Mathematically, some neural network programs have been compared to a flat surface with many troughs or wells in it.
When marbles are dumped onto the surface, the goal is to have the surface tilted so that the marbles fall into the appropriate wells as quickly as possible. Each time a new batch of marbles is dumped on the surface, it readjusts itself to guide each marble into its well as quickly as possible.
Some researchers say that this is also the way that humans learn to do things.
Lina Massone, who holds faculty appointments in Northwestern’s departments of electrical engineering and computer science as well as biomedical engineering, finds connections between the ways computer neural networks operate and the human brain functions.
Massone specializes in using neural net programs to simulate control of human eye and arm movement. She has found in her simulations that neural nets provide much smoother movement control than other strategies.
She also has found that neural net programs provide a flexibility similar to the brain’s.
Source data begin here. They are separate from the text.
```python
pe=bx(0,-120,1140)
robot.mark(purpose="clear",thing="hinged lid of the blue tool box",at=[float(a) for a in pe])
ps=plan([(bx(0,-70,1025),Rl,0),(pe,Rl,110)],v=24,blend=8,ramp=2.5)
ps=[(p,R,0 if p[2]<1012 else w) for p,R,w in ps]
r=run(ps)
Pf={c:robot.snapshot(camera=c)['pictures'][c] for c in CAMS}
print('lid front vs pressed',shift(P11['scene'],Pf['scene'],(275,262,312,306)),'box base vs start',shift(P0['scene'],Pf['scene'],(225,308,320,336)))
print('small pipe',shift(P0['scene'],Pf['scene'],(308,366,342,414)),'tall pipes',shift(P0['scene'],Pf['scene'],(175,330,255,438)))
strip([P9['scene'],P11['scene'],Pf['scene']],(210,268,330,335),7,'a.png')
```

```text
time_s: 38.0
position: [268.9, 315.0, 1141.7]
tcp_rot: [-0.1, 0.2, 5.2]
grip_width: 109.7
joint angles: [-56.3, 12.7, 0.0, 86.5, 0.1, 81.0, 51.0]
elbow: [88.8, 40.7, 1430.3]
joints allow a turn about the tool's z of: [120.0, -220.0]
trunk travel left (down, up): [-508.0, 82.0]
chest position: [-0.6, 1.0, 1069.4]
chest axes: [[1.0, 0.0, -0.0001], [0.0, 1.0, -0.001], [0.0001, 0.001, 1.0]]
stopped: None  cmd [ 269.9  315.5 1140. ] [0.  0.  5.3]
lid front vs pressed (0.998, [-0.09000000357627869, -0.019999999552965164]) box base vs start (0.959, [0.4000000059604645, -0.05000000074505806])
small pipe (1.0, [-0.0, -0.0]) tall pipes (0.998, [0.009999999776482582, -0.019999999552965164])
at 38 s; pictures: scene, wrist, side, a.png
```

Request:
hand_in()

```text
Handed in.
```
When a computer-controlled arm is instructed to reach for a target and that target is changed, the moment the movement starts the arm’s simulated movement also changes to head for the new target, almost exactly as a person’s arm would under the same circumstances, Massone has found.
“We’re trying to understand the mechanisms the brain might use to coordinate movements,” Massone said. “Some of these are known, but mostly they aren’t. There is a lot of controversy among scientists on this question.”
Massone said computers she programs to simulate an arm’s movement will make initial attempts to reach for a target and sometimes succeed, but often fail. As they try again and again, they discard erroneous strategies and succeed more and more often.
“It’s very similar to the way a baby learns to control limbs, starting with random movements and improving with practice,” she said.
For the moment, Massone’s work is mostly pure research intended to provide insights into human brain processes by using computer simulations. But it may one day find practical application.
Other researchers are working to make robotic controls that mimic human muscles and tendons, creating robots whose motions are more smooth and humanlike than anything available today.
As such robots are built, they will need control systems that mimic the human brain, Massone said, and her work is leading in that direction.
“It’s very exciting,” she said. “I’ll be able to connect my neural network controls to an artificial arm that’s built like a human arm and be able to test these controls. This could be important in making better prosthetic arms for people.”